Exploring where life and story meet!

Tuesday, May 9, 2017

Leave room for fairies

We've all heard the trite saying, 'bloom where you're planted,' which is a nice little ditty and often true, but sometimes I wonder how anything grows out here (yes, it is that time of year again, this is my annual gardening pointers for life article).  I've tried all sorts of things, but no matter what I grow or try, it seems like all my grand experiments are doomed to failure.  My vegetables get run over by a hay-bine.  Nothing will eat or kill a shrub rose but a deer can sit on it.  A pheasant uprooted all my periwinkle, twice!  My carefully nurtured Columbine seeds die but the neglected or wild ones go crazy (not a bad thing!).  I'm not saying I don't have nice plants and fun in the yard, but my plans never seem to work out, rather it is the unexpected and unanticipated that makes it so worthwhile (just like life!).
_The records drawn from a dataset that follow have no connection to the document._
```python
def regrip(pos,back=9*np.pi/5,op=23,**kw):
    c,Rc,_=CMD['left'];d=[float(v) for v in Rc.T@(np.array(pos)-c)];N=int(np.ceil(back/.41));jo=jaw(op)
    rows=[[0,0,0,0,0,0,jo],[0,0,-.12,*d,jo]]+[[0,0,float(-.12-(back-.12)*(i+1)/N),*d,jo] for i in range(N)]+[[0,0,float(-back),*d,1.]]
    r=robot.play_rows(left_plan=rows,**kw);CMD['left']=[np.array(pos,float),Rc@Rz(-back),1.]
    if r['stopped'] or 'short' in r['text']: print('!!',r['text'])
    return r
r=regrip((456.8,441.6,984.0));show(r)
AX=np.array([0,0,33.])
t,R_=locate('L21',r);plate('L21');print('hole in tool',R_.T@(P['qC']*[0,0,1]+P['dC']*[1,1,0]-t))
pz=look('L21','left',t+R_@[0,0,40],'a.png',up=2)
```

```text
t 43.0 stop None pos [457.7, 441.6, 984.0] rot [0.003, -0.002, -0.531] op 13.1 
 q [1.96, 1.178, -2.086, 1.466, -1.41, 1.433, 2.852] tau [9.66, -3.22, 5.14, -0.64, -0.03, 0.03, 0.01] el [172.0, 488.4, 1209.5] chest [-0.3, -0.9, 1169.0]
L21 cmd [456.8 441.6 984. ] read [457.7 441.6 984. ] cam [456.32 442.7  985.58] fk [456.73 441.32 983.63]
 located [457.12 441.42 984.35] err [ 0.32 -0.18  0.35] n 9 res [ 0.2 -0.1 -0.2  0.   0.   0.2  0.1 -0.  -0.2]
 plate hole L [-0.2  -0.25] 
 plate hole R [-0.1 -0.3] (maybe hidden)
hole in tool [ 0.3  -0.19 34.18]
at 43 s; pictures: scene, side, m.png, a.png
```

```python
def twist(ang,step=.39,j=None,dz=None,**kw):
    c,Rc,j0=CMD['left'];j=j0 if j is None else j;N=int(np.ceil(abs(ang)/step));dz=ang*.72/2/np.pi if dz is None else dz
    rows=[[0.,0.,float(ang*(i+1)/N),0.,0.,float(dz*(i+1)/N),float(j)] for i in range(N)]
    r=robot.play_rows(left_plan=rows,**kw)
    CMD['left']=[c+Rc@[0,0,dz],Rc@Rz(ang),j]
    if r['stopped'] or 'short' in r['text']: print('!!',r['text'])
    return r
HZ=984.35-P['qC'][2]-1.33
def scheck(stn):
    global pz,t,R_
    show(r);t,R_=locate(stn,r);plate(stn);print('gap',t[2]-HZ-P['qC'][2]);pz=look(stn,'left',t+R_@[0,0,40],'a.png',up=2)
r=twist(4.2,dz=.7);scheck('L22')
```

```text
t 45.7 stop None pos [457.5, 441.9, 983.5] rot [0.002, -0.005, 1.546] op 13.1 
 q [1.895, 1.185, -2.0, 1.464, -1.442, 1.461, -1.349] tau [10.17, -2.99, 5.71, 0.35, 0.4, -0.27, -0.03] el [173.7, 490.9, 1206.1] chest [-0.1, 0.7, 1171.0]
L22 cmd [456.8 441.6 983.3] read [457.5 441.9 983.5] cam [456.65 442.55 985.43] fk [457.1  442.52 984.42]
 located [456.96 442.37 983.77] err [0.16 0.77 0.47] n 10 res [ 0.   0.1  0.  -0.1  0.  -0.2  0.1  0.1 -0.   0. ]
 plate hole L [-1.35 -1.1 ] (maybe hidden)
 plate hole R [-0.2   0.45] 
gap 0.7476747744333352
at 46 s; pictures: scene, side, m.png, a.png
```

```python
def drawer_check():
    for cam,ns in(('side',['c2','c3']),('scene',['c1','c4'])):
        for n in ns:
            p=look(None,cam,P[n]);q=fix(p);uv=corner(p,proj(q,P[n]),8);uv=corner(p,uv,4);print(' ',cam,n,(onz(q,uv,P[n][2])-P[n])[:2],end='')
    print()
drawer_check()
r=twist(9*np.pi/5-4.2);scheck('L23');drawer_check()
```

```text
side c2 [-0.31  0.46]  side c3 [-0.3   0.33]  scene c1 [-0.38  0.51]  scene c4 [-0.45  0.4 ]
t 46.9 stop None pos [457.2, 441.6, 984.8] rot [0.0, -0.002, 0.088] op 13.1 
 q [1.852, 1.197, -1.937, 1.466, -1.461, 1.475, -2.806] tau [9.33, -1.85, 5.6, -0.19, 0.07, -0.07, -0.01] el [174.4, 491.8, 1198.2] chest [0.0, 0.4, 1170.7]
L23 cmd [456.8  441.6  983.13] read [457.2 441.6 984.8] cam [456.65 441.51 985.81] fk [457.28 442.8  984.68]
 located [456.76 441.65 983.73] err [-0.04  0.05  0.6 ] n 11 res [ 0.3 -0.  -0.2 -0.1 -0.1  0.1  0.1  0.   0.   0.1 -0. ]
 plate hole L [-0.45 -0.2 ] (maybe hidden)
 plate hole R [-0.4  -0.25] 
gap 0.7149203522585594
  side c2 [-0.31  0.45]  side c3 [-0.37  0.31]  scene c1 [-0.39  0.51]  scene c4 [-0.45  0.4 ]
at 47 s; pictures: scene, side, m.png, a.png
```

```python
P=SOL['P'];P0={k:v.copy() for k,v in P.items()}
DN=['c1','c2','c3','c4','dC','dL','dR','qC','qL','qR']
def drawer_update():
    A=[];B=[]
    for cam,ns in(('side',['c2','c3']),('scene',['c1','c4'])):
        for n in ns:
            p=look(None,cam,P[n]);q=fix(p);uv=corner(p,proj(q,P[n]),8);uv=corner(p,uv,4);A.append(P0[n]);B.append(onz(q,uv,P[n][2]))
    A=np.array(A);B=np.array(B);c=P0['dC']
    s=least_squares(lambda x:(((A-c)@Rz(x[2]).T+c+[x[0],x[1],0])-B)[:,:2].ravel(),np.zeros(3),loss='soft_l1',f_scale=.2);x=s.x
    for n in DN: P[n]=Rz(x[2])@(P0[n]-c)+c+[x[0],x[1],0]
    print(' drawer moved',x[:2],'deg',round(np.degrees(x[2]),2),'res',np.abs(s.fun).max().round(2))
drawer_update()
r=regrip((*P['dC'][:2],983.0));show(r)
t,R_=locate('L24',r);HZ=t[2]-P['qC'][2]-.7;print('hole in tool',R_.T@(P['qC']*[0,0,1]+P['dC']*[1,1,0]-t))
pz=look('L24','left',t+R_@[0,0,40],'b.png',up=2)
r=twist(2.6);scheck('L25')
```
A yellow warbler nest, a white crowned sparrow not three feet away, my first sight of an orchard oriole, scads of cabbage butterflies when I thought I was growing nasturtiums, daisies everywhere, the ethereal blue of a flax flower...sunsets and stars and sparkle on the snow...well worth all the weeding and drought and wildlife and soil fit only for making pots (clay, lots of clay!).  My plans go far awry, and my dear grandmothers would likely die of apoplexy to see the disordered riot that passes for my flower beds when theirs were laid out with particular order and care and precision, but they never had fairies.  The same goes for life.  If our plans are all that matter, if there isn't room for detours or backtracking or a completely different course, we are doomed to disappointment, or we can embrace the adventure and see where the journey takes us.

Proverbs puts it this way: "The heart of a man plans his way, but the LORD establishes his steps (16:9)."

G.K. Chesterton puts it like this: "An adventure is only an inconvenience rightly considered; an inconvenience is only an adventure wrongly considered."

We make our plans, and then life happens, we can either stand at the crossroads, staring blankly at our map and scratching our heads, or we can set off into the sunset, whistling as we go, eager to meet the adventure at hand.  I control so very little, be it in life or the garden, and thinking I can control everything (or should) will only lead to discontent and disaster, such things are better left in wiser hands than mine, my only duty is to walk (or dig) that which is set before me.